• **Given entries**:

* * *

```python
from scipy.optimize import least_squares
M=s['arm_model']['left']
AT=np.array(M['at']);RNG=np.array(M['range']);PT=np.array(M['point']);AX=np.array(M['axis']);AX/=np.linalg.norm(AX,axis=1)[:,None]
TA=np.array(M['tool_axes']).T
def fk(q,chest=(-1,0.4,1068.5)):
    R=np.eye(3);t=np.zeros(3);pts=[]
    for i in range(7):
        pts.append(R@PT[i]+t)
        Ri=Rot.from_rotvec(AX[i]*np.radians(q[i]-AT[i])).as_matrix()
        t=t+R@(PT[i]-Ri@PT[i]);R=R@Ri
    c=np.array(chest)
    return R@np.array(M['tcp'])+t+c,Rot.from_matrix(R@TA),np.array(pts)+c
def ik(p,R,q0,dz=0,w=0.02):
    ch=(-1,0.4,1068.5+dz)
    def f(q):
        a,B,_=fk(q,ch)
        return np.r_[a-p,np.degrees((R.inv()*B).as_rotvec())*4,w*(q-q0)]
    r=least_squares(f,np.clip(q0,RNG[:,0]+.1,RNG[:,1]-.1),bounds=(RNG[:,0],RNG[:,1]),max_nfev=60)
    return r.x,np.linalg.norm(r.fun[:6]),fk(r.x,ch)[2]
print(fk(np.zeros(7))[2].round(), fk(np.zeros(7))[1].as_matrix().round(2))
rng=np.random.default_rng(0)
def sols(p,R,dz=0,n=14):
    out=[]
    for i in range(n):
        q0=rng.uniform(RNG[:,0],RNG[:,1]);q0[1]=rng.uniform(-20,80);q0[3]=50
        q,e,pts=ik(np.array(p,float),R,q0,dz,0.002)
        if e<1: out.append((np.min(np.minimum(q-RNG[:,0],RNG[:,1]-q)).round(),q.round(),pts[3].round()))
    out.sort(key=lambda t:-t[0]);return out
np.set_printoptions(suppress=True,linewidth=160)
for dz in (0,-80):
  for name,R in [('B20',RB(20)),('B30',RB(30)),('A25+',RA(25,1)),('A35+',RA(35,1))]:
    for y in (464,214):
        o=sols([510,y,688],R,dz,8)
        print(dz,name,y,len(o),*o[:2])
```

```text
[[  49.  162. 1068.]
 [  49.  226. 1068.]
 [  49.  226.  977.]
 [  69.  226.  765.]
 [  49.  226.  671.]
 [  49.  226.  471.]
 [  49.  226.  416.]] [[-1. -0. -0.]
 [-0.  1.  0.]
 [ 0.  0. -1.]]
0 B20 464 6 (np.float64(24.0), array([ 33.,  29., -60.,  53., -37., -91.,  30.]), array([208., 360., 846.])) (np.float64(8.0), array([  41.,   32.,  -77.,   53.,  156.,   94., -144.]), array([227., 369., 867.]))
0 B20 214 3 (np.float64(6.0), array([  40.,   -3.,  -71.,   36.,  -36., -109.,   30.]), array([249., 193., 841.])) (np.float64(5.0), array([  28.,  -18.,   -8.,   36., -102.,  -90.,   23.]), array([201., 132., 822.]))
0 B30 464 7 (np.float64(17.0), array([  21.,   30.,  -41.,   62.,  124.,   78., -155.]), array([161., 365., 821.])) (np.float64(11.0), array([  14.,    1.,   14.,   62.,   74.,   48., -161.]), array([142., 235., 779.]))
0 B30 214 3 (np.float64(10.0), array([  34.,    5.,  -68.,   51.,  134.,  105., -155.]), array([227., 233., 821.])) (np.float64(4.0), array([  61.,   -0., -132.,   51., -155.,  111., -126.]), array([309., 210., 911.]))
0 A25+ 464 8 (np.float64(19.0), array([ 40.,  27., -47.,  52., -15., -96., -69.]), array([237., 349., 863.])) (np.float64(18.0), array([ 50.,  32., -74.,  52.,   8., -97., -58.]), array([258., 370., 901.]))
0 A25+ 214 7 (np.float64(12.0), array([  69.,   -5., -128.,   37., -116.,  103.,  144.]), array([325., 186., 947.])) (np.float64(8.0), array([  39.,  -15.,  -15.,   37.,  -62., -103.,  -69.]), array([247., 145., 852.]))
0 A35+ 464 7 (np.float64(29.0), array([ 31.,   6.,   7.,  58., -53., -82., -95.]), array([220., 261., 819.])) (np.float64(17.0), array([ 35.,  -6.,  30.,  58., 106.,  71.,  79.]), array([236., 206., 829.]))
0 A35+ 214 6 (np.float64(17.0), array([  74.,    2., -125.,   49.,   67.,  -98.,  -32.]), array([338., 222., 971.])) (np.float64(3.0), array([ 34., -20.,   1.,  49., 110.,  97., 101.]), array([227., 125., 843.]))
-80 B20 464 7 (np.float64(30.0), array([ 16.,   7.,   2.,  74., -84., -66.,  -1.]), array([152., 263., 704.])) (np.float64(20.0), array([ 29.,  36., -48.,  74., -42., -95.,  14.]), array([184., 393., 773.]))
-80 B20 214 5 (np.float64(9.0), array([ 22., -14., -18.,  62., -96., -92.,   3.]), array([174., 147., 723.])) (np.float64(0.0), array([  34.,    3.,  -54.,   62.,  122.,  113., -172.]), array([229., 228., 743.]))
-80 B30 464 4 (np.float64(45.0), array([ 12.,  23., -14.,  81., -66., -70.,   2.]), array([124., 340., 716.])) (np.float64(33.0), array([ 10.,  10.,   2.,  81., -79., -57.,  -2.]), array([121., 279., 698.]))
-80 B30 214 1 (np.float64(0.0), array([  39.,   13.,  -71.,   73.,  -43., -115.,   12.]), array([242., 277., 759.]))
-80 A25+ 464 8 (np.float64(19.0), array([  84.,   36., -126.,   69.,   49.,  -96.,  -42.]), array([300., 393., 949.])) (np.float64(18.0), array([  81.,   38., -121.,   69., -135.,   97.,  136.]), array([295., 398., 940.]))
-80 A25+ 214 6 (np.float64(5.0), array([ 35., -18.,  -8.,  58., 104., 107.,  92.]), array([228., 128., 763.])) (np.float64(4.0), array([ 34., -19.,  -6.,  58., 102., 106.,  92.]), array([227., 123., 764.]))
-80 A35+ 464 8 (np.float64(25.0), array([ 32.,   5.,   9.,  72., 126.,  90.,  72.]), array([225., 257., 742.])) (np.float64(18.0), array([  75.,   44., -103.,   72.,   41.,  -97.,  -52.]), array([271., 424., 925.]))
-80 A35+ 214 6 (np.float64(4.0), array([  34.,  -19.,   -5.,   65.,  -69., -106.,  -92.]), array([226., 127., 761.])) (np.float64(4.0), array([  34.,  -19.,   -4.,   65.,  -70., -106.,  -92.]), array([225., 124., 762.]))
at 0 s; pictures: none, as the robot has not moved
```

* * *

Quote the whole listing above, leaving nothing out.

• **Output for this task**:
```python
from scipy.optimize import least_squares
M=s['arm_model']['left']
AT=np.array(M['at']);RNG=np.array(M['range']);PT=np.array(M['point']);AX=np.array(M['axis']);AX/=np.linalg.norm(AX,axis=1)[:,None]
TA=np.array(M['tool_axes']).T
def fk(q,chest=(-1,0.4,1068.5)):
    R=np.eye(3);t=np.zeros(3);pts=[]
    for i in range(7):
        pts.append(R@PT[i]+t)
        Ri=Rot.from_rotvec(AX[i]*np.radians(q[i]-AT[i])).as_matrix()
        t=t+R@(PT[i]-Ri@PT[i]);R=R@Ri
    c=np.array(chest)
    return R@np.array(M['tcp'])+t+c,Rot.from_matrix(R@TA),np.array(pts)+c
def ik(p,R,q0,dz=0,w=0.02):
    ch=(-1,0.4,1068.5+dz)
    def f(q):
        a,B,_=fk(q,ch)
        return np.r_[a-p,np.degrees((R.inv()*B).as_rotvec())*4,w*(q-q0)]
    r=least_squares(f,np.clip(q0,RNG[:,0]+.1,RNG[:,1]-.1),bounds=(RNG[:,0],RNG[:,1]),max_nfev=60)
    return r.x,np.linalg.norm(r.fun[:6]),fk(r.x,ch)[2]
print(fk(np.zeros(7))[2].round(), fk(np.zeros(7))[1].as_matrix().round(2))
rng=np.random.default_rng(0)
def sols(p,R,dz=0,n=14):
    out=[]
    for i in range(n):
        q0=rng.uniform(RNG[:,0],RNG[:,1]);q0[1]=rng.uniform(-20,80);q0[3]=50
        q,e,pts=ik(np.array(p,float),R,q0,dz,0.002)
        if e<1: out.append((np.min(np.minimum(q-RNG[:,0],RNG[:,1]-q)).round(),q.round(),pts[3].round()))
    out.sort(key=lambda t:-t[0]);return out
np.set_printoptions(suppress=True,linewidth=160)
for dz in (0,-80):
  for name,R in [('B20',RB(20)),('B30',RB(30)),('A25+',RA(25,1)),('A35+',RA(35,1))]:
    for y in (464,214):
        o=sols([510,y,688],R,dz,8)
        print(dz,name,y,len(o),*o[:2])
```

```text
[[  49.  162. 1068.]
 [  49.  226. 1068.]
 [  49.  226.  977.]
 [  69.  226.  765.]
 [  49.  226.  671.]
 [  49.  226.  471.]
 [  49.  226.  416.]] [[-1. -0. -0.]
 [-0.  1.  0.]
 [ 0.  0. -1.]]
0 B20 464 6 (np.float64(24.0), array([ 33.,  29., -60.,  53., -37., -91.,  30.]), array([208., 360., 846.])) (np.float64(8.0), array([  41.,   32.,  -77.,   53.,  156.,   94., -144.]), array([227., 369., 867.]))
0 B20 214 3 (np.float64(6.0), array([  40.,   -3.,  -71.,   36.,  -36., -109.,   30.]), array([249., 193., 841.])) (np.float64(5.0), array([  28.,  -18.,   -8.,   36., -102.,  -90.,   23.]), array([201., 132., 822.]))
0 B30 464 7 (np.float64(17.0), array([  21.,   30.,  -41.,   62.,  124.,   78., -155.]), array([161., 365., 821.])) (np.float64(11.0), array([  14.,    1.,   14.,   62.,   74.,   48., -161.]), array([142., 235., 779.]))
0 B30 214 3 (np.float64(10.0), array([  34.,    5.,  -68.,   51.,  134.,  105., -155.]), array([227., 233., 821.])) (np.float64(4.0), array([  61.,   -0., -132.,   51., -155.,  111., -126.]), array([309., 210., 911.]))
0 A25+ 464 8 (np.float64(19.0), array([ 40.,  27., -47.,  52., -15., -96., -69.]), array([237., 349., 863.])) (np.float64(18.0), array([ 50.,  32., -74.,  52.,   8., -97., -58.]), array([258., 370., 901.]))
0 A25+ 214 7 (np.float64(12.0), array([  69.,   -5., -128.,   37., -116.,  103.,  144.]), array([325., 186., 947.])) (np.float64(8.0), array([  39.,  -15.,  -15.,   37.,  -62., -103.,  -69.]), array([247., 145., 852.]))
0 A35+ 464 7 (np.float64(29.0), array([ 31.,   6.,   7.,  58., -53., -82., -95.]), array([220., 261., 819.])) (np.float64(17.0), array([ 35.,  -6.,  30.,  58., 106.,  71.,  79.]), array([236., 206., 829.]))
0 A35+ 214 6 (np.float64(17.0), array([  74.,    2., -125.,   49.,   67.,  -98.,  -32.]), array([338., 222., 971.])) (np.float64(3.0), array([ 34., -20.,   1.,  49., 110.,  97., 101.]), array([227., 125., 843.]))
-80 B20 464 7 (np.float64(30.0), array([ 16.,   7.,   2.,  74., -84., -66.,  -1.]), array([152., 263., 704.])) (np.float64(20.0), array([ 29.,  36., -48.,  74., -42., -95.,  14.]), array([184., 393., 773.]))
-80 B20 214 5 (np.float64(9.0), array([ 22., -14., -18.,  62., -96., -92.,   3.]), array([174., 147., 723.])) (np.float64(0.0), array([  34.,    3.,  -54.,   62.,  122.,  113., -172.]), array([229., 228., 743.]))
-80 B30 464 4 (np.float64(45.0), array([ 12.,  23., -14.,  81., -66., -70.,   2.]), array([124., 340., 716.])) (np.float64(33.0), array([ 10.,  10.,   2.,  81., -79., -57.,  -2.]), array([121., 279., 698.]))
-80 B30 214 1 (np.float64(0.0), array([  39.,   13.,  -71.,   73.,  -43., -115.,   12.]), array([242., 277., 759.]))
-80 A25+ 464 8 (np.float64(19.0), array([  84.,   36., -126.,   69.,   49.,  -96.,  -42.]), array([300., 393., 949.])) (np.float64(18.0), array([  81.,   38., -121.,   69., -135.,   97.,  136.]), array([295., 398., 940.]))
-80 A25+ 214 6 (np.float64(5.0), array([ 35., -18.,  -8.,  58., 104., 107.,  92.]), array([228., 128., 763.])) (np.float64(4.0), array([ 34., -19.,  -6.,  58., 102., 106.,  92.]), array([227., 123., 764.]))
-80 A35+ 464 8 (np.float64(25.0), array([ 32.,   5.,   9.,  72., 126.,  90.,  72.]), array([225., 257., 742.])) (np.float64(18.0), array([  75.,   44., -103.,   72.,   41.,  -97.,  -52.]), array([271., 424., 925.]))
-80 A35+ 214 6 (np.float64(4.0), array([  34.,  -19.,   -5.,   65.,  -69., -106.,  -92.]), array([226., 127., 761.])) (np.float64(4.0), array([  34.,  -19.,   -4.,   65.,  -70., -106.,  -92.]), array([225., 124., 762.]))
at 0 s; pictures: none, as the robot has not moved
```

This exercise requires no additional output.